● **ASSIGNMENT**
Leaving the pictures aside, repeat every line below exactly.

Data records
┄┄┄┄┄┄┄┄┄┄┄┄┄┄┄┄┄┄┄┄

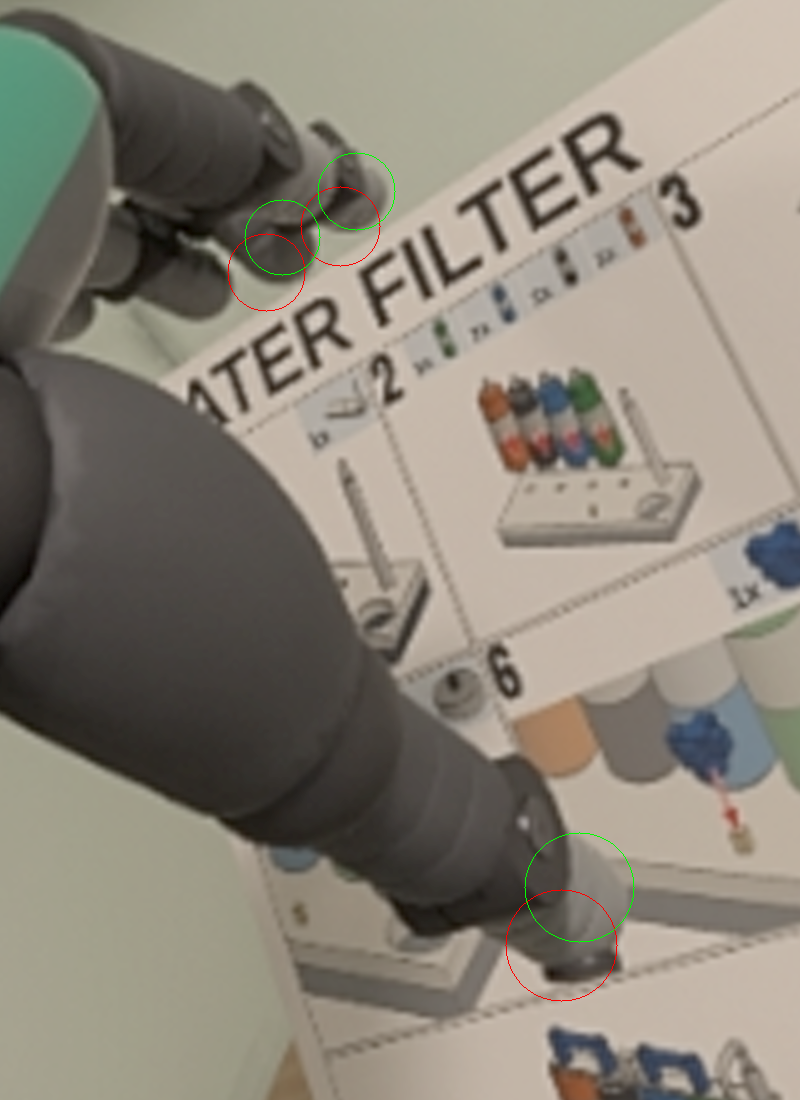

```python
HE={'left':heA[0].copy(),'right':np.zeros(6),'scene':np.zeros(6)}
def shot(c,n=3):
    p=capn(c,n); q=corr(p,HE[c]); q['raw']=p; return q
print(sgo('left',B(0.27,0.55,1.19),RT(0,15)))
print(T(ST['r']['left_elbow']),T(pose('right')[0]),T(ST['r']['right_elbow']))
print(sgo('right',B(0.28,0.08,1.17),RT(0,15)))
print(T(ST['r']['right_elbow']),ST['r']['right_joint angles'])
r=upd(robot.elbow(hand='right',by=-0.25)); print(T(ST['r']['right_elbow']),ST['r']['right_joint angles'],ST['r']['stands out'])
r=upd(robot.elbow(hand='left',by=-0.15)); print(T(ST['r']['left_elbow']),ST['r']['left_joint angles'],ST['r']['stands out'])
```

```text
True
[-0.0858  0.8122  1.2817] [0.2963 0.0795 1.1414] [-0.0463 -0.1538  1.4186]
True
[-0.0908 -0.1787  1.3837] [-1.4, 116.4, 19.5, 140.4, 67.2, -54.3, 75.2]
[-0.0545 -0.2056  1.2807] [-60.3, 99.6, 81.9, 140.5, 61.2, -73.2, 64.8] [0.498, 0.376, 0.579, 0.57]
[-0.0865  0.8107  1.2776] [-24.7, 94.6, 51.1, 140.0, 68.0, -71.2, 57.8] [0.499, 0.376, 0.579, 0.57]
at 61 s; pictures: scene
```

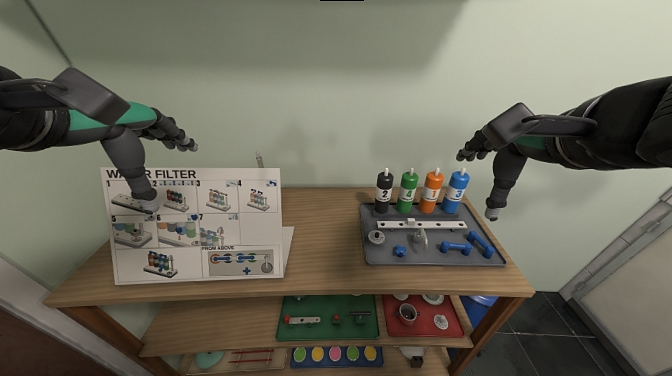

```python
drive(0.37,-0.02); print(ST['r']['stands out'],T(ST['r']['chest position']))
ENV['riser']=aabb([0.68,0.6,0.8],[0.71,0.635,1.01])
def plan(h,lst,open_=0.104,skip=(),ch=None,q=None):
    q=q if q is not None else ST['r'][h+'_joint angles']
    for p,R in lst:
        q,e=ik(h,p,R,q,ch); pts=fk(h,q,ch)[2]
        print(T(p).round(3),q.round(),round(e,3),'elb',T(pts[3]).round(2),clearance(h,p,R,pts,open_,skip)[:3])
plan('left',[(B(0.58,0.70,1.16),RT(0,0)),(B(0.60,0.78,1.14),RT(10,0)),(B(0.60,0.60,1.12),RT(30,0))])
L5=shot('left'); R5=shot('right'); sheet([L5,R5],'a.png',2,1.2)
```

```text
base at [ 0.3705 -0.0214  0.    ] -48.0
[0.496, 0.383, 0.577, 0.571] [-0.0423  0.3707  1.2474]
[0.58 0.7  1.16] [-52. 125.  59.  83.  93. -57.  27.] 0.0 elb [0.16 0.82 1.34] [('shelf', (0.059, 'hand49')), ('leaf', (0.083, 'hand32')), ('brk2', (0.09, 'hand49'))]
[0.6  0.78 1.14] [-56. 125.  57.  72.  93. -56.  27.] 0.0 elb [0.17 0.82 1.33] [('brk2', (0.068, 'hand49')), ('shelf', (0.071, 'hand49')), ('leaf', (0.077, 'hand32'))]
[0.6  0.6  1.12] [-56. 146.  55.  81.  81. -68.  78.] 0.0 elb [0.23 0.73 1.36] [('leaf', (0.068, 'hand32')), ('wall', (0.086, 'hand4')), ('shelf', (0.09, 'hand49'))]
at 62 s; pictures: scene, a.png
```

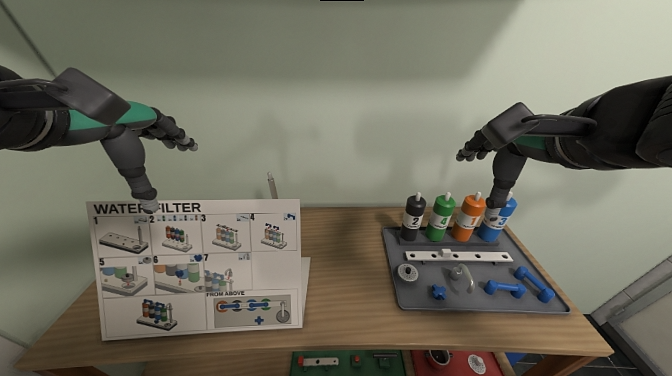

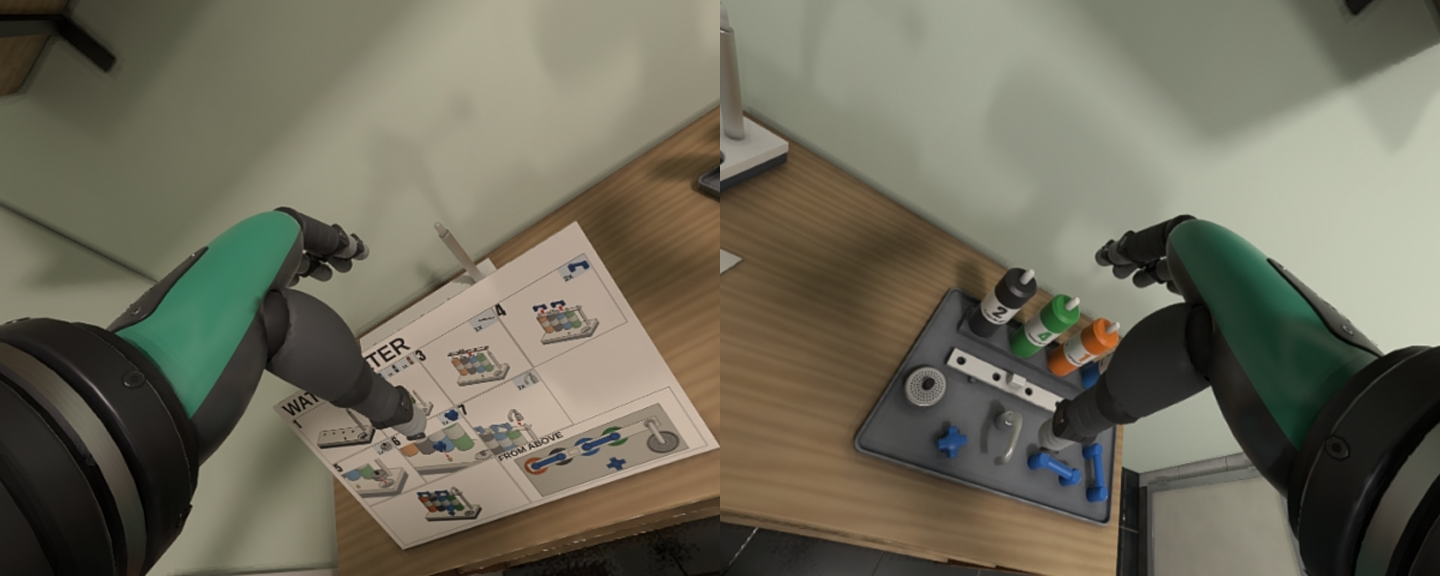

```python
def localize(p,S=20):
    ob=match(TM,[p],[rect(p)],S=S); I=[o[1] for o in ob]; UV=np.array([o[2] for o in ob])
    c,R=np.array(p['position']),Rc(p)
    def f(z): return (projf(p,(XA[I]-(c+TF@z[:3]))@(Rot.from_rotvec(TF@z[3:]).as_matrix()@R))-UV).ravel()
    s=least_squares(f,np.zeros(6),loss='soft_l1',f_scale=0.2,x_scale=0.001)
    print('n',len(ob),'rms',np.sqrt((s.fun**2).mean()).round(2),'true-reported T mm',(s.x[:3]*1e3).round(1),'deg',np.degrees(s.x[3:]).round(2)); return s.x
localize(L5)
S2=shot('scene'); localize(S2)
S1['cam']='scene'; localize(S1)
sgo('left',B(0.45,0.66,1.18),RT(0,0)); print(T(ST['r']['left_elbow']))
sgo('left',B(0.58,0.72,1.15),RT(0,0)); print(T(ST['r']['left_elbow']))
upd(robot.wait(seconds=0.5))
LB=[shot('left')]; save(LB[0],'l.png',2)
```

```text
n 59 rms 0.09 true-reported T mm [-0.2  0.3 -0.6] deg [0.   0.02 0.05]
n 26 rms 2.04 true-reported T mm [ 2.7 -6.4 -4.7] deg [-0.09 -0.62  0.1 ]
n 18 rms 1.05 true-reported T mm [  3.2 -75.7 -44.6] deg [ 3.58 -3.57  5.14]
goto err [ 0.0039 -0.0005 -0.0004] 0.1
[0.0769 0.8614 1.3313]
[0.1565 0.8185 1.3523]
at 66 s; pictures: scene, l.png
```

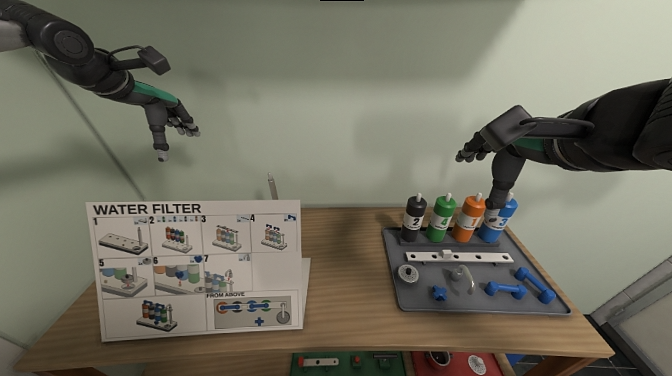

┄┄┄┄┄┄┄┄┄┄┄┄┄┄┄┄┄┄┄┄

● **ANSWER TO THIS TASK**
```python
HE={'left':heA[0].copy(),'right':np.zeros(6),'scene':np.zeros(6)}
def shot(c,n=3):
    p=capn(c,n); q=corr(p,HE[c]); q['raw']=p; return q
print(sgo('left',B(0.27,0.55,1.19),RT(0,15)))
print(T(ST['r']['left_elbow']),T(pose('right')[0]),T(ST['r']['right_elbow']))
print(sgo('right',B(0.28,0.08,1.17),RT(0,15)))
print(T(ST['r']['right_elbow']),ST['r']['right_joint angles'])
r=upd(robot.elbow(hand='right',by=-0.25)); print(T(ST['r']['right_elbow']),ST['r']['right_joint angles'],ST['r']['stands out'])
r=upd(robot.elbow(hand='left',by=-0.15)); print(T(ST['r']['left_elbow']),ST['r']['left_joint angles'],ST['r']['stands out'])
```

```text
True
[-0.0858  0.8122  1.2817] [0.2963 0.0795 1.1414] [-0.0463 -0.1538  1.4186]
True
[-0.0908 -0.1787  1.3837] [-1.4, 116.4, 19.5, 140.4, 67.2, -54.3, 75.2]
[-0.0545 -0.2056  1.2807] [-60.3, 99.6, 81.9, 140.5, 61.2, -73.2, 64.8] [0.498, 0.376, 0.579, 0.57]
[-0.0865  0.8107  1.2776] [-24.7, 94.6, 51.1, 140.0, 68.0, -71.2, 57.8] [0.499, 0.376, 0.579, 0.57]
at 61 s; pictures: scene
```


```python
drive(0.37,-0.02); print(ST['r']['stands out'],T(ST['r']['chest position']))
ENV['riser']=aabb([0.68,0.6,0.8],[0.71,0.635,1.01])
def plan(h,lst,open_=0.104,skip=(),ch=None,q=None):
    q=q if q is not None else ST['r'][h+'_joint angles']
    for p,R in lst:
        q,e=ik(h,p,R,q,ch); pts=fk(h,q,ch)[2]
        print(T(p).round(3),q.round(),round(e,3),'elb',T(pts[3]).round(2),clearance(h,p,R,pts,open_,skip)[:3])
plan('left',[(B(0.58,0.70,1.16),RT(0,0)),(B(0.60,0.78,1.14),RT(10,0)),(B(0.60,0.60,1.12),RT(30,0))])
L5=shot('left'); R5=shot('right'); sheet([L5,R5],'a.png',2,1.2)
```

```text
base at [ 0.3705 -0.0214  0.    ] -48.0
[0.496, 0.383, 0.577, 0.571] [-0.0423  0.3707  1.2474]
[0.58 0.7  1.16] [-52. 125.  59.  83.  93. -57.  27.] 0.0 elb [0.16 0.82 1.34] [('shelf', (0.059, 'hand49')), ('leaf', (0.083, 'hand32')), ('brk2', (0.09, 'hand49'))]
[0.6  0.78 1.14] [-56. 125.  57.  72.  93. -56.  27.] 0.0 elb [0.17 0.82 1.33] [('brk2', (0.068, 'hand49')), ('shelf', (0.071, 'hand49')), ('leaf', (0.077, 'hand32'))]
[0.6  0.6  1.12] [-56. 146.  55.  81.  81. -68.  78.] 0.0 elb [0.23 0.73 1.36] [('leaf', (0.068, 'hand32')), ('wall', (0.086, 'hand4')), ('shelf', (0.09, 'hand49'))]
at 62 s; pictures: scene, a.png
```



```python
def localize(p,S=20):
    ob=match(TM,[p],[rect(p)],S=S); I=[o[1] for o in ob]; UV=np.array([o[2] for o in ob])
    c,R=np.array(p['position']),Rc(p)
    def f(z): return (projf(p,(XA[I]-(c+TF@z[:3]))@(Rot.from_rotvec(TF@z[3:]).as_matrix()@R))-UV).ravel()
    s=least_squares(f,np.zeros(6),loss='soft_l1',f_scale=0.2,x_scale=0.001)
    print('n',len(ob),'rms',np.sqrt((s.fun**2).mean()).round(2),'true-reported T mm',(s.x[:3]*1e3).round(1),'deg',np.degrees(s.x[3:]).round(2)); return s.x
localize(L5)
S2=shot('scene'); localize(S2)
S1['cam']='scene'; localize(S1)
sgo('left',B(0.45,0.66,1.18),RT(0,0)); print(T(ST['r']['left_elbow']))
sgo('left',B(0.58,0.72,1.15),RT(0,0)); print(T(ST['r']['left_elbow']))
upd(robot.wait(seconds=0.5))
LB=[shot('left')]; save(LB[0],'l.png',2)
```

```text
n 59 rms 0.09 true-reported T mm [-0.2  0.3 -0.6] deg [0.   0.02 0.05]
n 26 rms 2.04 true-reported T mm [ 2.7 -6.4 -4.7] deg [-0.09 -0.62  0.1 ]
n 18 rms 1.05 true-reported T mm [  3.2 -75.7 -44.6] deg [ 3.58 -3.57  5.14]
goto err [ 0.0039 -0.0005 -0.0004] 0.1
[0.0769 0.8614 1.3313]
[0.1565 0.8185 1.3523]
at 66 s; pictures: scene, l.png
```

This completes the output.